Volto a repetir, apesar do visível agravamento de uma das maiores crises já ocorridas no Brasil, nossas classes dirigentes, principalmente a política, ainda não se deram conta e continuam ignorando a realidade e os problemas do País. Seja por ignorância, má fé, conveniência ou burrice.
A constatação de que a grande maioria de nossos representantes não está à altura das necessidades que se impõem neste momento, apenas nos deixa mais pessimistas. Eles, se sabem, não querem fazer o que precisa ser feito. “O Brasil é um País que tem medo de ir ao dentista. Está ficando banguela” foi o título de um texto que publiquei no dia 06/06/17. Como se vê, não é assunto novo.
Enquanto isso, a grande maioria da população brasileira, apesar de algumas variáveis econômicas favoráveis (crescimento da economia, queda significativa no desemprego, inflação sob controle e aumentos reais do salário-mínimo, por exemplo) não tem mais tempo, tampouco paciência e responderá, de uma forma ou de outra, nas próximas eleições.
Como já escrevi e publiquei aqui mesmo na Logweb, em artigo específico no dia 13 do mês passado (“Política e economia sempre precisaram caminhar juntas. Agora, mais do que nunca!”), é essencial que nosso Congresso, apoiado pelo Executivo e as principais lideranças empresariais, e sempre de acordo com as normas e procedimentos constitucionais, volte a funcionar orientado para o bem coletivo e do País.
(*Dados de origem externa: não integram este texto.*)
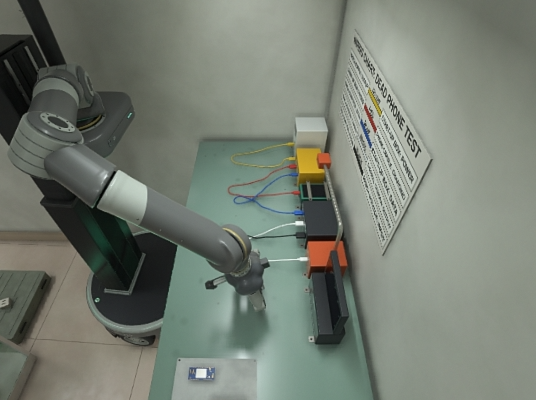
De forma séria, isenta e respeitando as regras e os mecanismos que protegem as instituições democráticas, as agendas de reformas precisam estar na ordem do dia. E nesse sentido será fundamental que se criem obstáculos para os assédios constantes dos líderes com ambições autoritárias, de esquerda ou de direita, posto que praticam um populismo que só admite resultados eleitorais quando ganham.
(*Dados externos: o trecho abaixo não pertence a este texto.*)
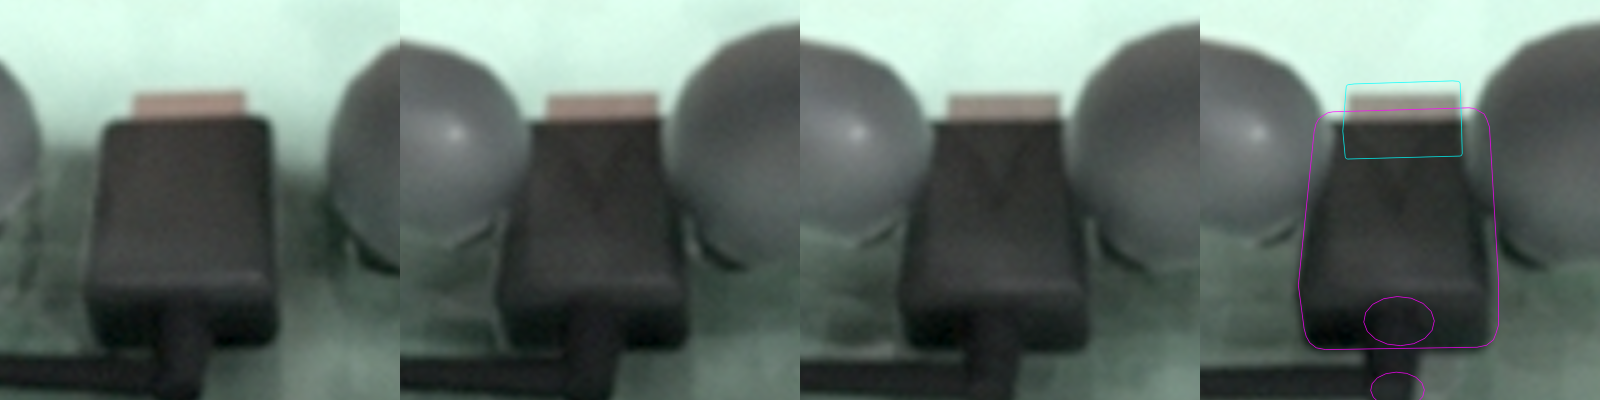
Não é possível antever o que acontecerá nas próximas eleições (2024 e 2026), considerando que há uma tendência, até mundial, de se votar “contra o sistema” e “fora da política”. Portanto, tanto poderemos nos aproximar da Venezuela, elegendo candidatos com ‘tendências’ ditatoriais, que acreditam resolver tudo na “porrada”, ou da Argentina, elegendo candidatos histriônicos que queiram punir e castigar, por “forra instantânea”, toda a sociedade brasileira, como definiu o jornalista Carlos Andreazza no Estadão do último dia 10 (“A punição eleita”). Entre esses dois extremos e as diversas outras opções, tudo será possível. Apesar de cético e não saber quais são as bases que me fazem acreditar nisso, minha esperança é a de que, pelo menos, mantenhamos a Democracia e o respeito à Constituição.